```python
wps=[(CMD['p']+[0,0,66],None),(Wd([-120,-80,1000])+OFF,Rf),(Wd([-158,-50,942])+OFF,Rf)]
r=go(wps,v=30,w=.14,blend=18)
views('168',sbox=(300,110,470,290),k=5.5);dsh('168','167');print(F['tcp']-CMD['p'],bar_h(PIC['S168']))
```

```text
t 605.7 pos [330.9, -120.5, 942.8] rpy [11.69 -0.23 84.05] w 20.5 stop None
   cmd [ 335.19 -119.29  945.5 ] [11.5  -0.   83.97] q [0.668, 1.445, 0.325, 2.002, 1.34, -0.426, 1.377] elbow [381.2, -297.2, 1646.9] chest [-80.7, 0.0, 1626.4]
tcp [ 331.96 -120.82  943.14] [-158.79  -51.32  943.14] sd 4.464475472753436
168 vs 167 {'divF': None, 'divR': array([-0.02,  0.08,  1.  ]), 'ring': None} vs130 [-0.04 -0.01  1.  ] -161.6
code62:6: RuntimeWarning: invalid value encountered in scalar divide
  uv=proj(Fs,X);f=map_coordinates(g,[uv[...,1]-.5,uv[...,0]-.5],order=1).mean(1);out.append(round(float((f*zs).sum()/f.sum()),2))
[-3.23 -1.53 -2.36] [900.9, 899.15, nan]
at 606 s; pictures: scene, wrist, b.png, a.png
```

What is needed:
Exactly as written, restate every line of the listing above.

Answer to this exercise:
```python
wps=[(CMD['p']+[0,0,66],None),(Wd([-120,-80,1000])+OFF,Rf),(Wd([-158,-50,942])+OFF,Rf)]
r=go(wps,v=30,w=.14,blend=18)
views('168',sbox=(300,110,470,290),k=5.5);dsh('168','167');print(F['tcp']-CMD['p'],bar_h(PIC['S168']))
```

```text
t 605.7 pos [330.9, -120.5, 942.8] rpy [11.69 -0.23 84.05] w 20.5 stop None
   cmd [ 335.19 -119.29  945.5 ] [11.5  -0.   83.97] q [0.668, 1.445, 0.325, 2.002, 1.34, -0.426, 1.377] elbow [381.2, -297.2, 1646.9] chest [-80.7, 0.0, 1626.4]
tcp [ 331.96 -120.82  943.14] [-158.79  -51.32  943.14] sd 4.464475472753436
168 vs 167 {'divF': None, 'divR': array([-0.02,  0.08,  1.  ]), 'ring': None} vs130 [-0.04 -0.01  1.  ] -161.6
code62:6: RuntimeWarning: invalid value encountered in scalar divide
  uv=proj(Fs,X);f=map_coordinates(g,[uv[...,1]-.5,uv[...,0]-.5],order=1).mean(1);out.append(round(float((f*zs).sum()/f.sum()),2))
[-3.23 -1.53 -2.36] [900.9, 899.15, nan]
at 606 s; pictures: scene, wrist, b.png, a.png
```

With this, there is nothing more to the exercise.